AUSTIN, TX -- Even in this red hot real estate market, there are still some properties that are a challenge to sell. In Buda, Texas where a building boom is keeping developers busy, one family's "For Sale" sign is drawing a lot of interest, but not many serious buyers.

"This is where we cooked our burgers and made our fries," recalled Janie Hinojosa and her daughter, Elizabeth. Both remember what is was like cooking in a real train caboose.

The train car was built in 1973 and rolled along the Burlington Northern railroad line for many years.

It's 39 feet long and about 10' wide, and for the past ten years it's served up homecooking. "Basically the steps here walked up to the window and you placed your order," Elizabeth Hinojosa said.

Photos show brisk business a few years ago. "People who didn't even know it existed would just pull up to the gas pumps (at a nearby gas station) and they would see it and it would just draw them over," she said.

But the recent building boom in Buda, including the nearby Cabela's, is leading the property owner to clear the lot to make way for new opportunities.

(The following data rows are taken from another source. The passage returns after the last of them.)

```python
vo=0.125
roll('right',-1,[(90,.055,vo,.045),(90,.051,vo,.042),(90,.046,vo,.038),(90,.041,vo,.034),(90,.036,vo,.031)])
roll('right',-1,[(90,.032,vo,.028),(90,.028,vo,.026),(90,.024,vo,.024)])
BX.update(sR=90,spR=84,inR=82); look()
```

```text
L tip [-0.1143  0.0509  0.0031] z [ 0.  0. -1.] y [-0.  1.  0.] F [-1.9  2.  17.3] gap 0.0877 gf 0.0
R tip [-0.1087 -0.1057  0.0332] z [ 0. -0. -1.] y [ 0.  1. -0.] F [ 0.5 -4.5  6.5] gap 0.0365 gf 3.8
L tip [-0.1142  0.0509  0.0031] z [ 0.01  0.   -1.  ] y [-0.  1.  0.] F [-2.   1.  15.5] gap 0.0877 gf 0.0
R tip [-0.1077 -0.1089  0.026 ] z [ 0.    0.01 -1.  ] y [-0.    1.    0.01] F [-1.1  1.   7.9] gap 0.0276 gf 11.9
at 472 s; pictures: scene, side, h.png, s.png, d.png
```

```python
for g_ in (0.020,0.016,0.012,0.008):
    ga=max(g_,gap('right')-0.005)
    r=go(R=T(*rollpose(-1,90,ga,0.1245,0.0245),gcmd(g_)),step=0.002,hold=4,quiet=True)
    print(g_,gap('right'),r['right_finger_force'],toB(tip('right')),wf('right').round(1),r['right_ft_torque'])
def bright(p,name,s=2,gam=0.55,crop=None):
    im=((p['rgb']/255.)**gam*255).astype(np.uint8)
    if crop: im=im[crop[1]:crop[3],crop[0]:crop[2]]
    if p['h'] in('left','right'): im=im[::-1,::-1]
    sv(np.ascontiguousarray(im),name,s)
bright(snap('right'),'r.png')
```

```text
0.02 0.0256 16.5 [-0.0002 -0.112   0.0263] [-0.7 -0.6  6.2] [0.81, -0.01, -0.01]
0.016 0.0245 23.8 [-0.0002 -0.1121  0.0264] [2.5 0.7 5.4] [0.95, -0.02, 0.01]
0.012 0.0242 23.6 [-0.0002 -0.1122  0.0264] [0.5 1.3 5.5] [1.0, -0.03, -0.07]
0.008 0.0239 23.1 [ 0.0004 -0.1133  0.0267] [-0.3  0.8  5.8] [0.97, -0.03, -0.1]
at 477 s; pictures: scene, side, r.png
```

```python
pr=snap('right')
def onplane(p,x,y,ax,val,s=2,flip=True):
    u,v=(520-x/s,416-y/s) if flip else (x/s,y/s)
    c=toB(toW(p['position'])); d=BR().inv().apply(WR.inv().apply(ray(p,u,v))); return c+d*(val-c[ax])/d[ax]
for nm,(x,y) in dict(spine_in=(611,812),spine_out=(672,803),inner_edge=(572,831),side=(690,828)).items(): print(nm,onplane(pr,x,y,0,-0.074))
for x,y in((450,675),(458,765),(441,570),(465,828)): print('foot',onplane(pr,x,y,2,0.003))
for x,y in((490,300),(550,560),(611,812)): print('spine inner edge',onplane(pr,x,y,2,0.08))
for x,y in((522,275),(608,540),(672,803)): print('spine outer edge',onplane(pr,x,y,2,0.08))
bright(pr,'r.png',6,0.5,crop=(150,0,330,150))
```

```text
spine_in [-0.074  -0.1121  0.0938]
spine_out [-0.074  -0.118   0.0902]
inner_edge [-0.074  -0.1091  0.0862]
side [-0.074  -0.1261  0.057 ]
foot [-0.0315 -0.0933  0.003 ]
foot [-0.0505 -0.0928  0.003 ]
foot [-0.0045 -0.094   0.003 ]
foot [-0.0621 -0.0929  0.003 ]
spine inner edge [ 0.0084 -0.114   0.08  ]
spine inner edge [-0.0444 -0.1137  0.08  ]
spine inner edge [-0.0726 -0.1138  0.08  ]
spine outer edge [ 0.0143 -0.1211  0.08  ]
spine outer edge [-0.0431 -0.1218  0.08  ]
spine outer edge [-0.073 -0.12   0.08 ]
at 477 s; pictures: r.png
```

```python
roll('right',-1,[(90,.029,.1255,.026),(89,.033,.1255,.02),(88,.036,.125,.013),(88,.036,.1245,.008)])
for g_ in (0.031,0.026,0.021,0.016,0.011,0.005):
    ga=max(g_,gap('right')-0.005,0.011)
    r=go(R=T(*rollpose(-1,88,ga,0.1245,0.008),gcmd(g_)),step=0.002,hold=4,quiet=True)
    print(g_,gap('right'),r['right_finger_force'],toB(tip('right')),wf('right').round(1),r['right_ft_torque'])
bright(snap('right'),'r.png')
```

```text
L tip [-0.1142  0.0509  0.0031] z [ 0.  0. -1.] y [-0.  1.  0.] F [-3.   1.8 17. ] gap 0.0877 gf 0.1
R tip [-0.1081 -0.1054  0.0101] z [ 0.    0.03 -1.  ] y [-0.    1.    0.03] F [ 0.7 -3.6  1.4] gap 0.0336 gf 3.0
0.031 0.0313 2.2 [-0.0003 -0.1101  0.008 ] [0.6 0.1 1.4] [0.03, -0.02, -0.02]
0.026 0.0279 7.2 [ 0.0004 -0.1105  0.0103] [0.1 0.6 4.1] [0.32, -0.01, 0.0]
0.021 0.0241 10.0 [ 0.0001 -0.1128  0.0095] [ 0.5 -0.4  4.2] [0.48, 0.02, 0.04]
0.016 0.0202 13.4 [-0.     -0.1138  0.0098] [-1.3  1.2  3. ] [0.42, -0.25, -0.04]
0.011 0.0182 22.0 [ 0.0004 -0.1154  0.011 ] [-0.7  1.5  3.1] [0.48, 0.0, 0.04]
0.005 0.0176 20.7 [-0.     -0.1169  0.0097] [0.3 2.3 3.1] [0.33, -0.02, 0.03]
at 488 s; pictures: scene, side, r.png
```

The Hinojosa's have until mid-February to get rid of the caboose

"Anyone who's interested is also wanting to move out in the country, open area where there's land they can put it on," says Elizabeth.

However, since it weighs more than 57,000 pounds moving it won't be easy or cheap. It took two cranes to get it to its current location from just a short distance away.

The sales price for the caboose is $10,000, but without a buyer, the family may be forced to start taking bids from companies willing to demolish this railroad relic.

In case you're interested, the caboose is located on Overpass Road in Buda, just off IH-35 across from the Cabela's Sporting Goods store. - Olga Campos, KVUE-TV, Austin, TX


SACRAMENTO, CA -- John Pesely looked like Clark Gable.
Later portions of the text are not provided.